The French president, one of the democratic heads of state with the most constitutional powers, is not free to comply with his agenda. In a statement from the Elysee, it was announced that the decision to postpone the three-day trip to the Federal Republic of Germany was taken after Macron held a conversation with his German counterpart, Frank-Walter Steinmeier. “Taking into account the internal situation, the President of the Republic (Macron) has indicated that he wished to be able to stay in France these next few days – said the published text-. The two presidents have therefore agreed to postpone the visit to Germany to a later date”.

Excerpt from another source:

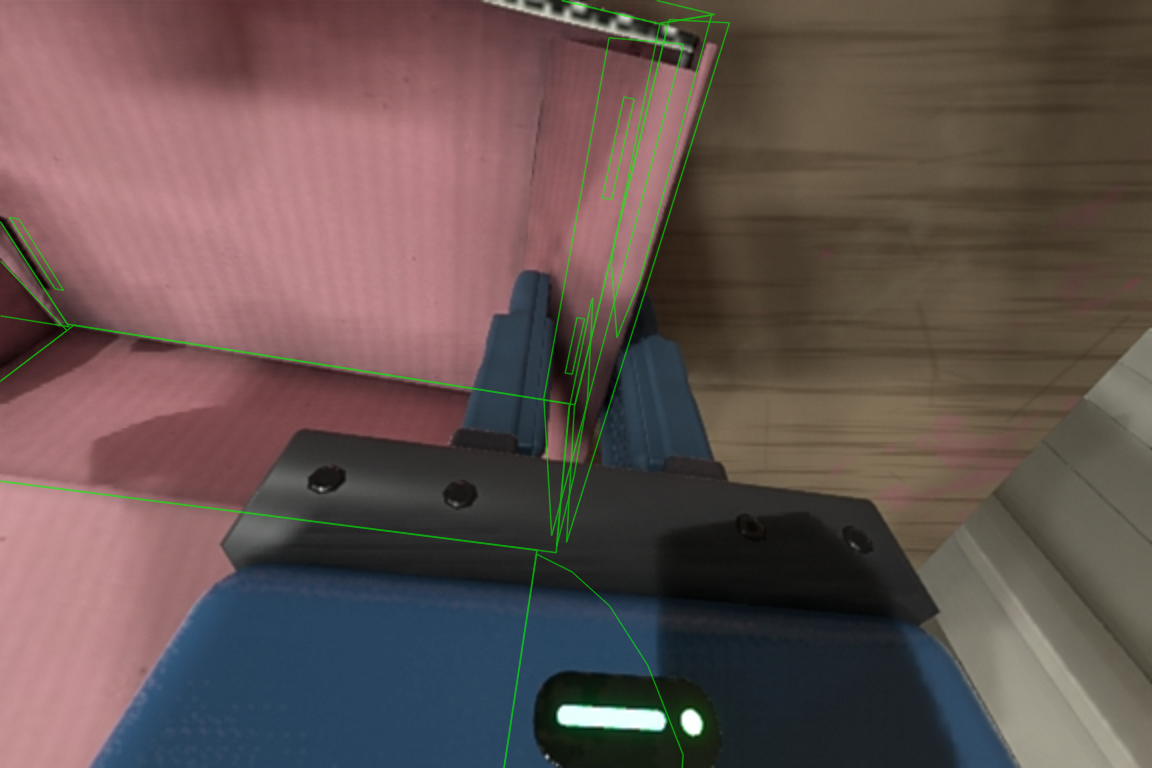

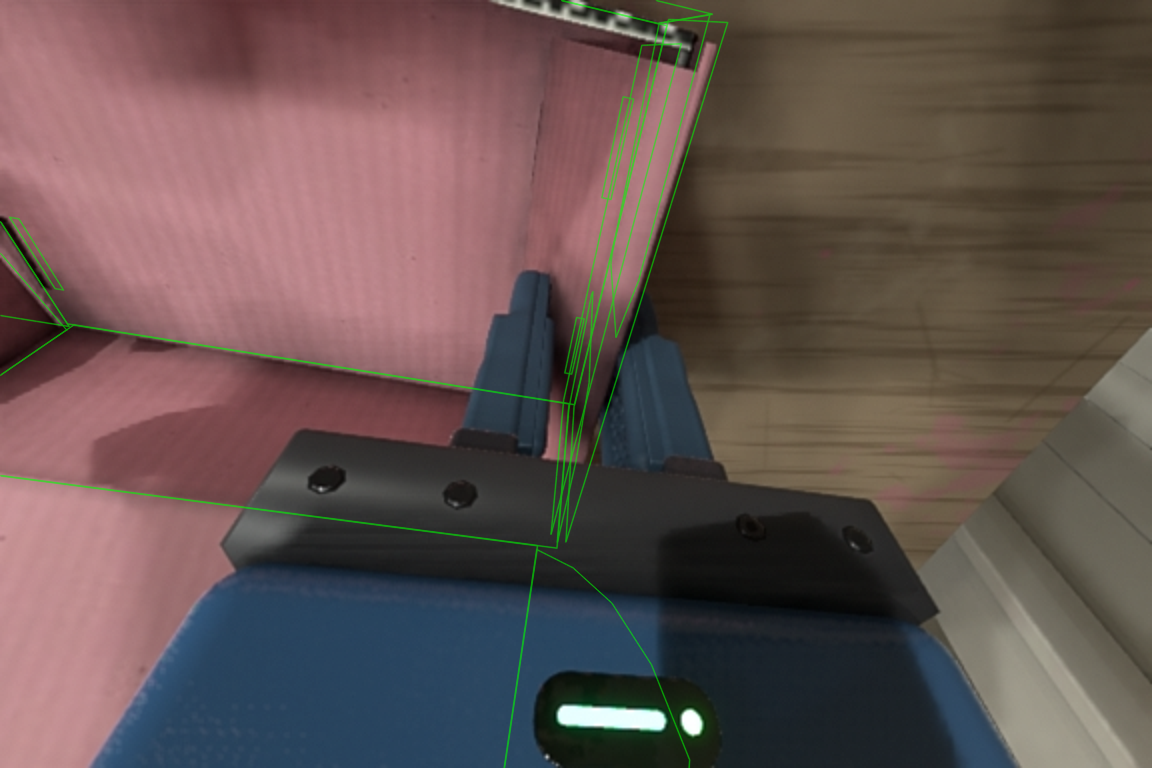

Macron had to travel to Ludwigsburg, where the Franco-German Institute is based, to Berlin and Dresden. In this last Saxon city, ravaged by Allied bombing during World War II, he had to give an important speech in the context of the conflict in Ukraine. The visit was going to take place at a delicate moment of friction between Paris and Berlin over several issues, including the prospect of Ukraine joining NATO.

It is the second time in a few months that public disorder has forced Macron to postpone an important diplomatic appointment. In March, the first visit of the new king of England, Charles III, had to be suspended due to the demonstrations against the pension reform. The British monarch had chosen France for his first official trip abroad since his mother, Elizabeth II, succeeded him. It was an uncomfortable situation for Paris, if unavoidable. Charles III did visit Germany. The King of England could finally make the trip to France in September.

The drastic decision to change the agenda, no less than with France’s main partner in the European Union, shows the anxiety with which the Elysee is experiencing the current crisis. Macron’s stay in Paris is an indication that more quiet measures could be taken to stop the revolt. Although the Government is reluctant to declare a state of emergency, the circumstances could force a review of this position.

These days, Macron’s speeches on immigration ghettos in France and the danger engendered by “the concentration of educational and economic difficulties in some neighborhoods of the Republic” are remembered. It is a problem that has been dragging on for decades but which, despite the State’s investments, has not been overcome. Le Monde talks about an “explosive generation” of young people under the age of 18 who act with great coordination and excitement thanks to social networks.

Sometimes the term “lost territories of the Republic” has been used. The Prime Minister of the Interior of the Macron era, Gérard Collomb, invented the category of “neighbourhoods of republican reconquest”. But when he left office, in October 2018, he issued a stern warning that the serious problems persisted and posed a serious medium-term threat to the stability of the State.

In Nanterre, the funerals of Nahel, the 17-year-old who died on Tuesday after being shot by a policeman during a checkpoint, took place. Hundreds of people gathered at the funeral home, where access to the press was strictly prohibited. Later there was a funeral prayer in the Ibn Badis mosque and later the burial of the corpse in the cemetery of Mont Valérien, at the foot of the hill of the same name, a scene loaded with tragic history. Its fortress served as a prison and place of execution for members of the resistance captured by the German occupiers during World War II.